One of the essential parameters to measure the stability and power-quality of an energy grid is the network impedance. Including distinct resonances which may also vary over time due to changing load or generation conditions in a network, the frequency characteristic of the impedance is an import part to analyse. The determination and analysis of the impedance go hand in hand with a massive amount of data output. The reduction of this high-resolution voltage and current datasets, while maintaining the fidelity of important information, is the main focus of this paper.
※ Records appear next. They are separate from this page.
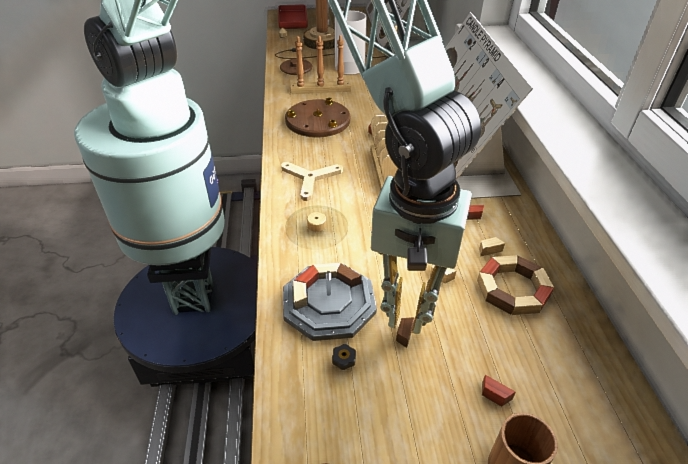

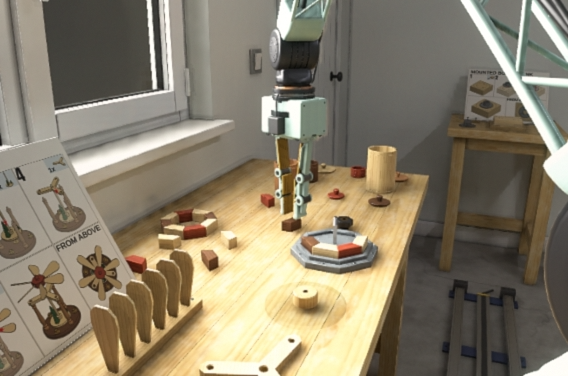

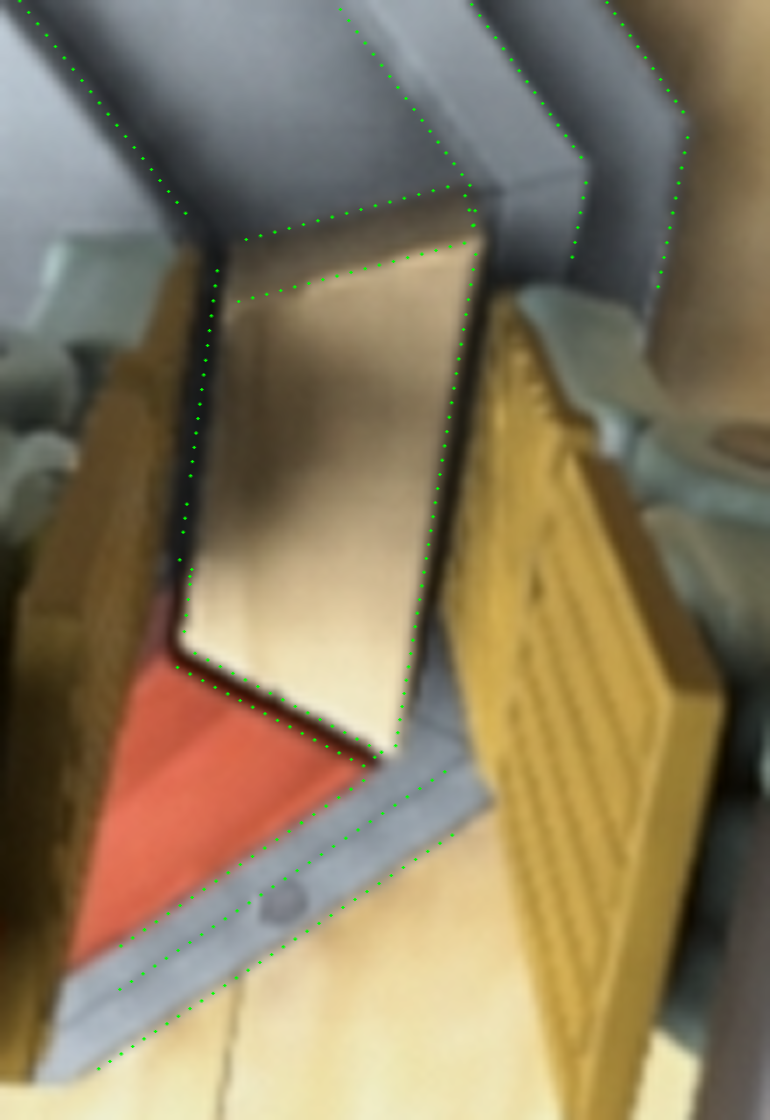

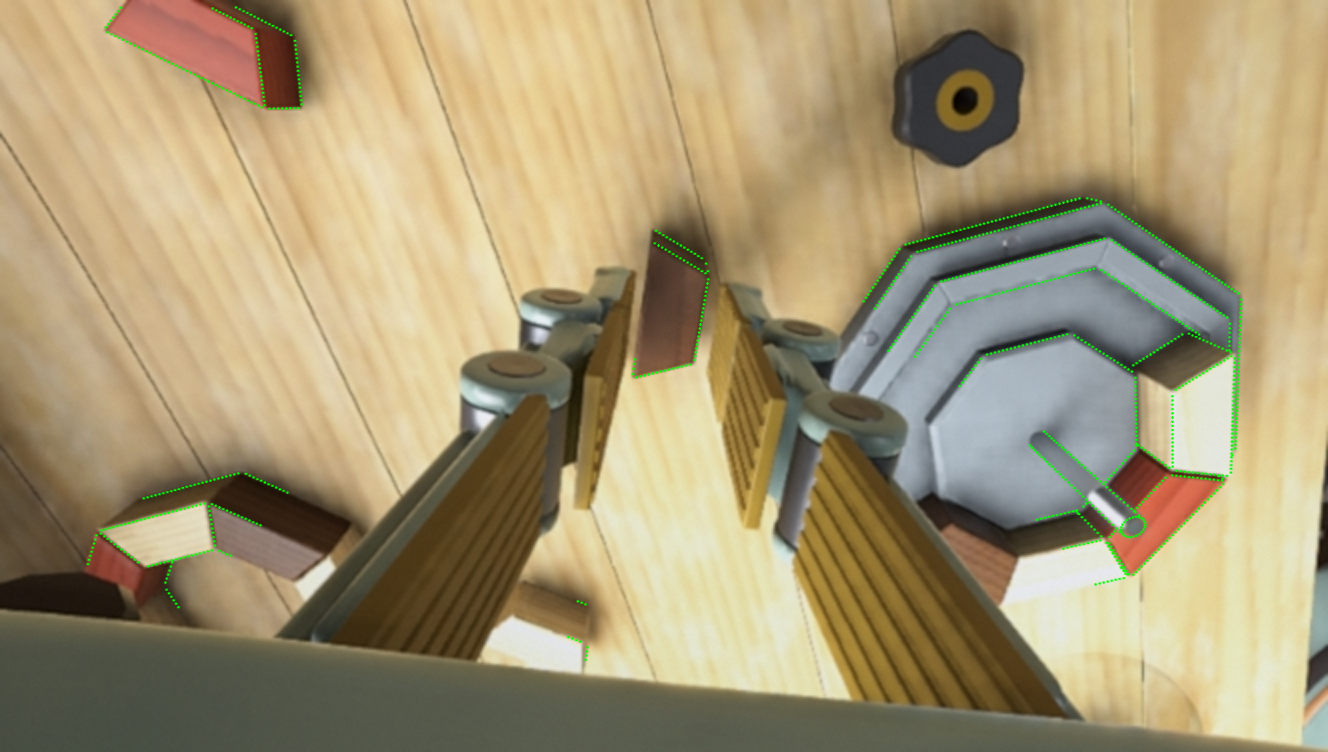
The presented approach takes measured impedance datasets and a set of lossy compression procedures, to monitor the performance success with known key metrics. Afterwards, it continually compares the results of various lossy compression techniques. The innovative contribution is the combination of new and existing procedures as well as metrics in one approach, to reduce the size of the impedance datasets for the first time. The approach needs to be efficient, suitable, and exact, otherwise the decompression results are useless.

Suggested Citation

  • Maik Plenz & Marc Florian Meyer & Florian Grumm & Daniel Becker & Detlef Schulz & Malcom McCulloch, 2020. "Impact of Lossy Compression Techniques on the Impedance Determination," Energies, MDPI, vol. 13(14), pages 1-12, July.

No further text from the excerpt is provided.